Neuroscientists at Georgetown University Medical Center say they have new evidence that challenges scientific dogma involving two fatal neurodegenerative diseases - amyotrophic lateral sclerosis (ALS), and frontotemporal dementia (FTD) - and, in the process, have uncovered a possible therapeutic target as a novel strategy to treat both disorders.
The study, posted online today in the Journal of Biological Chemistry, found that the issue in both diseases is the inability of the cell's protein garbage disposal system to "pull out" and destroy TDP-43, a powerful, sometimes mutated gene that produces excess amounts of protein inside the nucleus of a nerve cell, or neuron.
"This finding suggests that if we're able to 'rev up' that clearance machinery and help the cell get rid of the bad actors, it could possibly reduce or slow the development of ALS and FTD," says the study's lead investigator, neuroscientist Charbel E-H Moussa, MB, PhD. "The potential of such an advance is very exciting." He cautions, though, that determining if this strategy is possible in humans could take many years and will involve teams of researchers.
The way to rev up protein disposal is to add parkin - the cell's natural disposal units - to brain cells. In this study, Moussa and his colleagues demonstrated in two animal experiments that delivering parkin genes to neurons slowed down ALS pathologies linked to TDP-43."
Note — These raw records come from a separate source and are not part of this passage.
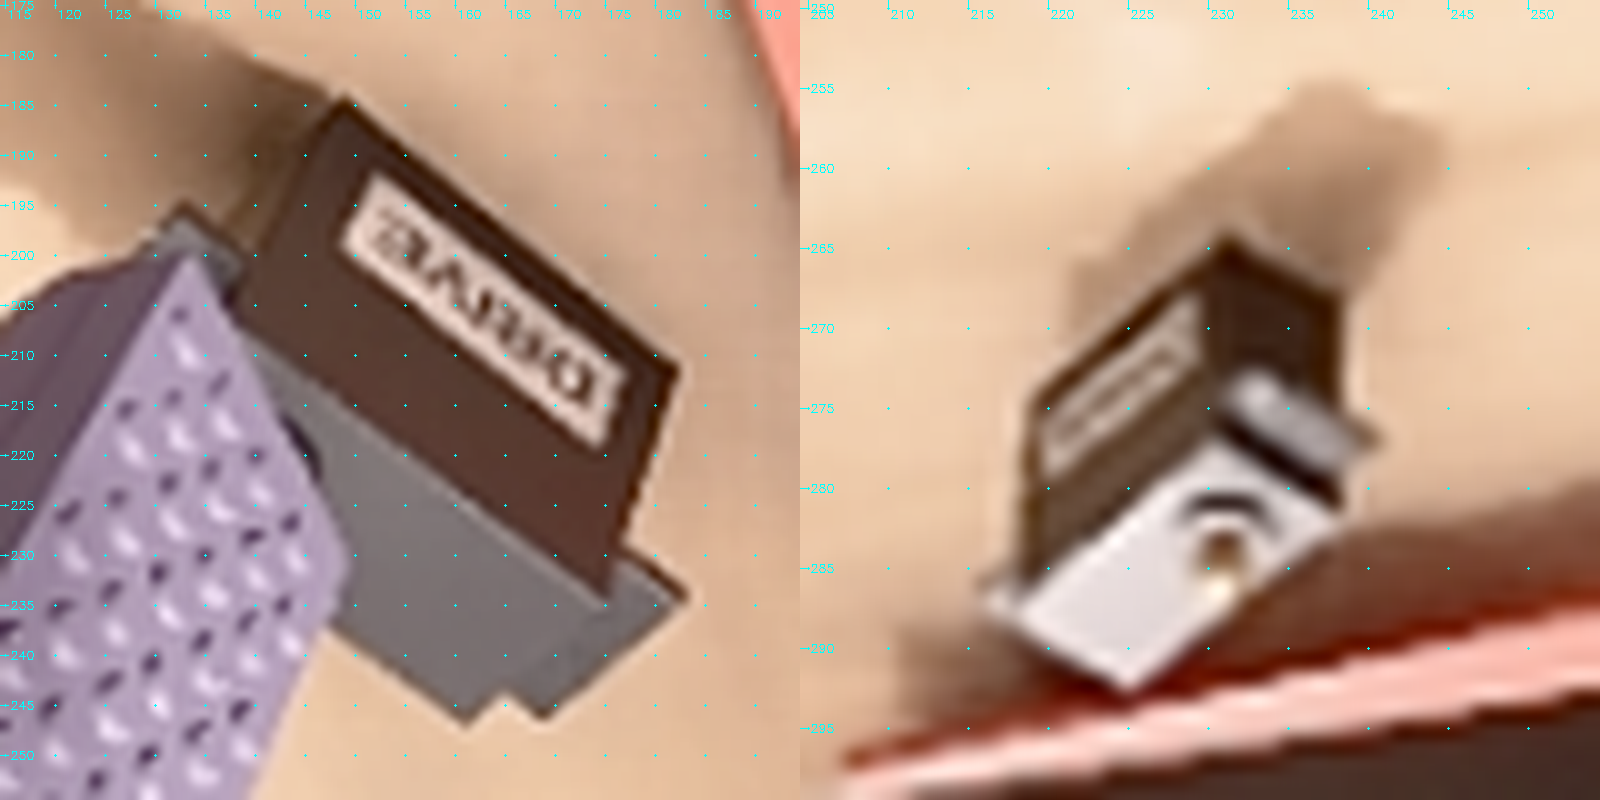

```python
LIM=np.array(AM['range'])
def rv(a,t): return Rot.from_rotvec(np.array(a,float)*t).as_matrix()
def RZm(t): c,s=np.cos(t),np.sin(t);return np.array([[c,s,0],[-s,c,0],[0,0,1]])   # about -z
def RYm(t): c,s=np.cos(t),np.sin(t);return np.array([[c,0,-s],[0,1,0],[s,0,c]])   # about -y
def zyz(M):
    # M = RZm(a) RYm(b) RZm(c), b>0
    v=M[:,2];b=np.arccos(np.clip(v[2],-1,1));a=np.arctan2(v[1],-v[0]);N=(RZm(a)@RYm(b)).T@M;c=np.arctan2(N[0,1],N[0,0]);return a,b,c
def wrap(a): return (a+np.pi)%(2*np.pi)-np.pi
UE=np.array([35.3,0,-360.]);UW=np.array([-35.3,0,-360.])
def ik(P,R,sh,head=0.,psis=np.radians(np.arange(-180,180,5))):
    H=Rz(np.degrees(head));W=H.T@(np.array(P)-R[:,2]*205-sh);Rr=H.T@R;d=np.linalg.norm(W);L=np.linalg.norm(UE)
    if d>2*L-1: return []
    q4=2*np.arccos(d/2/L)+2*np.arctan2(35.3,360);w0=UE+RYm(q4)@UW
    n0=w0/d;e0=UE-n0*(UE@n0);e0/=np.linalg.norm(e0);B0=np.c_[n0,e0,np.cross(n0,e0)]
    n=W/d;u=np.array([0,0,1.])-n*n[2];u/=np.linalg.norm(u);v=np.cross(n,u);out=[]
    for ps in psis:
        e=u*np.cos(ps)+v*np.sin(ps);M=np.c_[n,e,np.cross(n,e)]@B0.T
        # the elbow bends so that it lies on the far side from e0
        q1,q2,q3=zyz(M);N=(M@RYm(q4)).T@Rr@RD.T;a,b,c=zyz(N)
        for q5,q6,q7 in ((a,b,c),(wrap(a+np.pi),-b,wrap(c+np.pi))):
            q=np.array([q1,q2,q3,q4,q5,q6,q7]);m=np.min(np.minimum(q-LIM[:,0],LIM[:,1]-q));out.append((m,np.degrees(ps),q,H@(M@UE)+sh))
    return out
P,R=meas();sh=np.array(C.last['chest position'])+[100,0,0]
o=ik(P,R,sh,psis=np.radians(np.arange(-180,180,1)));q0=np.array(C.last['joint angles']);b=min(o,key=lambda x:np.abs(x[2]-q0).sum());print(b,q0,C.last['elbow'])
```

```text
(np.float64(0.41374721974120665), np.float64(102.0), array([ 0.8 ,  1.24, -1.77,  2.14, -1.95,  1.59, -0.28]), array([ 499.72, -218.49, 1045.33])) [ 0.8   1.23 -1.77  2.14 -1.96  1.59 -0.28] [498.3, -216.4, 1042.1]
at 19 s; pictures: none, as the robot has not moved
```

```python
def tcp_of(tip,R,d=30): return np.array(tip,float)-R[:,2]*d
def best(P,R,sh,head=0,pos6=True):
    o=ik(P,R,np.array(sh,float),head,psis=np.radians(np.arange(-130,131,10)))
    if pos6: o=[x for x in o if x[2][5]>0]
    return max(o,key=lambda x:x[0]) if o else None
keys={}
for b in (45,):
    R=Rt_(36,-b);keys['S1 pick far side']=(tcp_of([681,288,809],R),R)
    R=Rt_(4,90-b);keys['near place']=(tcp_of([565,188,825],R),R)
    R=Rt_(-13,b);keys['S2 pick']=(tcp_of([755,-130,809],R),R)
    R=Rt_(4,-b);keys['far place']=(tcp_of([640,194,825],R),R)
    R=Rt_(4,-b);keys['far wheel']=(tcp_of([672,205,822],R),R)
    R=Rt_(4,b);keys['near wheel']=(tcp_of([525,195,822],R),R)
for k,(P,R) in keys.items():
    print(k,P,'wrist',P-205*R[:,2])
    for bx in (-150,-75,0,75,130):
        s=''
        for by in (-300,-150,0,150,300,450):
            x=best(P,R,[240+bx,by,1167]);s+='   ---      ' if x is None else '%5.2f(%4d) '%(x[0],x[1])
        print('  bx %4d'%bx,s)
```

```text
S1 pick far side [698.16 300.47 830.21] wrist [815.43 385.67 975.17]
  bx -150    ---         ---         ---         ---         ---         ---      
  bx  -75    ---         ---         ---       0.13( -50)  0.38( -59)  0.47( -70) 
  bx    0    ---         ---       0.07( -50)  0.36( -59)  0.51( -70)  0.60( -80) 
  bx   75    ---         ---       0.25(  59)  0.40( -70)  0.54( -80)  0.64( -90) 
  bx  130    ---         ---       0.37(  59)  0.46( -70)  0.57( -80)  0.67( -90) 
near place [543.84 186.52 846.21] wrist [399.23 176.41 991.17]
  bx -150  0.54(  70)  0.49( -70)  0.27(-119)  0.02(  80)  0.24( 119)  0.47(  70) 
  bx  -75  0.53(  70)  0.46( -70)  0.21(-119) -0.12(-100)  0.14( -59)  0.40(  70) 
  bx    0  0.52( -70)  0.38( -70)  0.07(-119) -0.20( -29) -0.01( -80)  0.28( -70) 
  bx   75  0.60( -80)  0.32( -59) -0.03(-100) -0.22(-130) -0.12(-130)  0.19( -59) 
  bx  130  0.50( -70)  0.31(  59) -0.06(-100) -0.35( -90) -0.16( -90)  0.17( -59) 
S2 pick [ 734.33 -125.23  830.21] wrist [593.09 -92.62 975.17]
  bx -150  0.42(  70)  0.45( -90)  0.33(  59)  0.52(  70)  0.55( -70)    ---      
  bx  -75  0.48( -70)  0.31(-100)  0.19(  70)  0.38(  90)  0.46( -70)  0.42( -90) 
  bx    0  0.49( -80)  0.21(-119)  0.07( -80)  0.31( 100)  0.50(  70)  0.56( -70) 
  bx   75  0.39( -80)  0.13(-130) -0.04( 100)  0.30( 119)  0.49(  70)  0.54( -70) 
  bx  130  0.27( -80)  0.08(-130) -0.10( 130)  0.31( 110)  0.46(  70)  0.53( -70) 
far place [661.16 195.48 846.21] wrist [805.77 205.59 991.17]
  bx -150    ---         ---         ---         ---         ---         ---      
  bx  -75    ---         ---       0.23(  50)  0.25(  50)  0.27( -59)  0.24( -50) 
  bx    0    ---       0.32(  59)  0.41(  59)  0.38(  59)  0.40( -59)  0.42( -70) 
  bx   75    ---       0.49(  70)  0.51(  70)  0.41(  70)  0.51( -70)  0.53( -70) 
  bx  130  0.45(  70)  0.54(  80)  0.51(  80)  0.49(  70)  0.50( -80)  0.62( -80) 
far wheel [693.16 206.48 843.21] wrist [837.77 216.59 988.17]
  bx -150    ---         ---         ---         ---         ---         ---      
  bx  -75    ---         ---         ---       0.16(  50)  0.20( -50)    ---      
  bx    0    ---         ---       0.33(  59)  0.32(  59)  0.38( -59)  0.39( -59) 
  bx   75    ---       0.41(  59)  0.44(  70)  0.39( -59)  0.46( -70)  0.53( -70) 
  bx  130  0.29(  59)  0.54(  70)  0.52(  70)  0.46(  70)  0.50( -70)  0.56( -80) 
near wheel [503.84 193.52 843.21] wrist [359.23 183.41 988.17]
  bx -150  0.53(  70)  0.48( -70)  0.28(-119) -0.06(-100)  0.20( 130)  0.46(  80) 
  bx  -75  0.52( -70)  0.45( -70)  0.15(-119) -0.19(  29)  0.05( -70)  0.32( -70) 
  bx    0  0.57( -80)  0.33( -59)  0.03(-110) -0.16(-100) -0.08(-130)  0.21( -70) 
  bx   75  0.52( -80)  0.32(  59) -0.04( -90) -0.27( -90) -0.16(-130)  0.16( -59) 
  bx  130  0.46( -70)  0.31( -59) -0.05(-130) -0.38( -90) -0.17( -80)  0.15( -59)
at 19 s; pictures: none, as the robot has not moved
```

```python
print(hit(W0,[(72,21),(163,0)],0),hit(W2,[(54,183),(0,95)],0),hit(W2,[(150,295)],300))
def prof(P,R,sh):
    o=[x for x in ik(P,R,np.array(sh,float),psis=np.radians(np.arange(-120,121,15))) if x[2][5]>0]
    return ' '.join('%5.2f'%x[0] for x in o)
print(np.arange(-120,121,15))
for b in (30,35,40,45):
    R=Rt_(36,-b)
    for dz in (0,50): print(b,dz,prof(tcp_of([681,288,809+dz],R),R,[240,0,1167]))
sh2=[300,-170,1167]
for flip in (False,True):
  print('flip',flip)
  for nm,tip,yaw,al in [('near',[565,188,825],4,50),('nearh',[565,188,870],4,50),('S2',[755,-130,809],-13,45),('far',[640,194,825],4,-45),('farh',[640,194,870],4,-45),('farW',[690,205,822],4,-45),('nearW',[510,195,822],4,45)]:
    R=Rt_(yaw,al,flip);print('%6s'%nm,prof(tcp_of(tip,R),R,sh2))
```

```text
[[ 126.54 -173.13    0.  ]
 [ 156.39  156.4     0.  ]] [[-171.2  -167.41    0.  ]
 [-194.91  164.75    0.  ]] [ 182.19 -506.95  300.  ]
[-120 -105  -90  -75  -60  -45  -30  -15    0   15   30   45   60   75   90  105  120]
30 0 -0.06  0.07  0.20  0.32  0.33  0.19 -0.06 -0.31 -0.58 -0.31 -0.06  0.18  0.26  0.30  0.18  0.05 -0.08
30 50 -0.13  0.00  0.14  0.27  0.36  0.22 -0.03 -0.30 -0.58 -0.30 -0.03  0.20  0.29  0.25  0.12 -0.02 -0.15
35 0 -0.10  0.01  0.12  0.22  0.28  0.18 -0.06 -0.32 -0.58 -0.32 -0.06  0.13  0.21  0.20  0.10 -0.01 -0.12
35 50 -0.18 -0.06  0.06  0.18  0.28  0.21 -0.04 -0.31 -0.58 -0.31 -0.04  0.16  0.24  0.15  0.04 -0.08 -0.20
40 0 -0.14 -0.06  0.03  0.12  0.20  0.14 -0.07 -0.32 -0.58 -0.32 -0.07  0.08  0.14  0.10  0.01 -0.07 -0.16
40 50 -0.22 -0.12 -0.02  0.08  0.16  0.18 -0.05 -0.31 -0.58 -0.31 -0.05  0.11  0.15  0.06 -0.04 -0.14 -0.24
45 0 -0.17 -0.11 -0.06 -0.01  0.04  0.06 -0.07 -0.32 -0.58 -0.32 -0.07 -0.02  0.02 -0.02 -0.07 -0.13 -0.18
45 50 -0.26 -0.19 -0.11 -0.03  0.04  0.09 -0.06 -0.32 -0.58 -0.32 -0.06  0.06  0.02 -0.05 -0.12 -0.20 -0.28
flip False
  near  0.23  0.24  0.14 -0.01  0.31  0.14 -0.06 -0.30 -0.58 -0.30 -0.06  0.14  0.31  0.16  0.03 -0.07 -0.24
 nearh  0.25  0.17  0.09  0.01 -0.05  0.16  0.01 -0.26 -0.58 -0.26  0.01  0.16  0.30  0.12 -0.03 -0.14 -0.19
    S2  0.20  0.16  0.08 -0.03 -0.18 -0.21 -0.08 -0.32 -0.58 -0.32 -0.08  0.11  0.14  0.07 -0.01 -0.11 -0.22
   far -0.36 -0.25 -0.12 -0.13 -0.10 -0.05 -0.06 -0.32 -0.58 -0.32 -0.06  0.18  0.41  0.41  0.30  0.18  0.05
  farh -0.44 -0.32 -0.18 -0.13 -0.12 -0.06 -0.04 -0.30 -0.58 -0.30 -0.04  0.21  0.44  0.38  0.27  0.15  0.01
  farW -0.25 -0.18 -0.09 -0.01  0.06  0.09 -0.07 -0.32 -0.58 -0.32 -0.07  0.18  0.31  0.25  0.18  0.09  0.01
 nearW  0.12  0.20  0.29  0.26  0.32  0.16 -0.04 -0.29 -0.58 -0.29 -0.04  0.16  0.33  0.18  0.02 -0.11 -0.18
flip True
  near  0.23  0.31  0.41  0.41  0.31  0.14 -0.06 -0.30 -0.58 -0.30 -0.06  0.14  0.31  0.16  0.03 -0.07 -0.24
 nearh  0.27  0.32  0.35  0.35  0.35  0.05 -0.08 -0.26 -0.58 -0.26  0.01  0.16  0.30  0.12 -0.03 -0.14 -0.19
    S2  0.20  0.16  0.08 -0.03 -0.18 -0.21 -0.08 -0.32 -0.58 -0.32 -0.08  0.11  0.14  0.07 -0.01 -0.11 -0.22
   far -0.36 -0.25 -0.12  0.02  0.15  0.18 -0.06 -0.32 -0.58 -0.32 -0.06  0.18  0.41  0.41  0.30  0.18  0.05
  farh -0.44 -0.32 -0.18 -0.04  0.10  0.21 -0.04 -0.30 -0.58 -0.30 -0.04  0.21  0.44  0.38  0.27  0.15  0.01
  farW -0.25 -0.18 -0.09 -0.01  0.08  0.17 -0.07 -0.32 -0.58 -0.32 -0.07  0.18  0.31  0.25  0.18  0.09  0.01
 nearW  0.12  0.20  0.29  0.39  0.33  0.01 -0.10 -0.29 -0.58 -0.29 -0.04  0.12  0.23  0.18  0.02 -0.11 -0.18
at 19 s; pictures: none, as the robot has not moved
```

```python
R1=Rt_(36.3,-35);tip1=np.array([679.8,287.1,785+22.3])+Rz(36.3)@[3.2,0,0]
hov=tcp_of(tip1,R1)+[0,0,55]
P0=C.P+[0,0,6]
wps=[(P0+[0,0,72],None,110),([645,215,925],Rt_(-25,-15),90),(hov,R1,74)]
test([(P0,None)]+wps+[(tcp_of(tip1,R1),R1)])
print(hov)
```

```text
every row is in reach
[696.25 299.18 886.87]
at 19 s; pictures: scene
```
Moussa says that his study further demonstrates that clumps known as "inclusions" of TDP-43 protein found inside neuron bodies in both disorders do not promote these diseases, as some researchers have argued.
What happens in both diseases is that this protein, which is a potent regulator of thousands of genes, leaves the nucleus and collects inside the gel-like cytoplasm of the neuron. In ALS, also known as Lou Gehrig's disease, this occurs in motor neurons, affecting movement; in FTD, it occurs in the frontal lobe of the brain, leading to dementia.
"In both diseases, TDP-43 is over-expressed or mutated, and the scientific debate has been whether loss of TDP-43 in the nucleus or gain of TDP-43 in the cytoplasm is the problem," Moussa says.
"Our study suggests TDP-43 in the cell cytoplasm is deposited there in order to eventually be destroyed - without contributing to disease - and that TDP-43 in the nucleus is causing the damage," he says. "Because so much protein is being produced, the cell can't keep up with removing these toxic particles in the nucleus and the dumping of them in the cytoplasm. There may be a way to fix this problem."